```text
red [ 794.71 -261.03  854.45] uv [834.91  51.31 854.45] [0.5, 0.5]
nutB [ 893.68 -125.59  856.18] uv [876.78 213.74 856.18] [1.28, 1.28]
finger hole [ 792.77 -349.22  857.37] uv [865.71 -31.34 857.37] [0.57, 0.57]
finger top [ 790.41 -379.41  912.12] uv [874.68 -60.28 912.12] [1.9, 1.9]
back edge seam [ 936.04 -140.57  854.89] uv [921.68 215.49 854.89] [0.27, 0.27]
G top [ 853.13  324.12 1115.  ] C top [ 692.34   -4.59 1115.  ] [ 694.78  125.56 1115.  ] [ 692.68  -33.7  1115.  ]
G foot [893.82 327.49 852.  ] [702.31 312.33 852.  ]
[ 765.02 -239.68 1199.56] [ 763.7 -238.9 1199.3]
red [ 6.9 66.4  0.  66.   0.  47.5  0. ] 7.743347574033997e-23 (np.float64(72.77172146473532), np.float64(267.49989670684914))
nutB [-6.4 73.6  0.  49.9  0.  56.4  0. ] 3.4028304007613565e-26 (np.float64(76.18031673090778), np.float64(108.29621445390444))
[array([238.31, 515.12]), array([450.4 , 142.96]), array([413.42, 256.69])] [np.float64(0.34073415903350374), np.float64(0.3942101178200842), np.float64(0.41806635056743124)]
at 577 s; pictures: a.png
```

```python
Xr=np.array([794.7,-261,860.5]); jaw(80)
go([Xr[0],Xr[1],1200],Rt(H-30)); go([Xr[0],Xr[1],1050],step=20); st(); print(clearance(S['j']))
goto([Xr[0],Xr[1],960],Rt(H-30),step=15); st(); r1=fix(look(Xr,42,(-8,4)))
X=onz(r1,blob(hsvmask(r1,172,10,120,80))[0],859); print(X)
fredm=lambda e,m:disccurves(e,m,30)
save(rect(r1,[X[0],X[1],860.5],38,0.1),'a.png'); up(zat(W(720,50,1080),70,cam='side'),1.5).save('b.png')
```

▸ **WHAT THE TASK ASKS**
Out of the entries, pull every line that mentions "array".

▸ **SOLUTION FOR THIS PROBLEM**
[array([238.31, 515.12]), array([450.4 , 142.96]), array([413.42, 256.69])] [np.float64(0.34073415903350374), np.float64(0.3942101178200842), np.float64(0.41806635056743124)]
Xr=np.array([794.7,-261,860.5]); jaw(80)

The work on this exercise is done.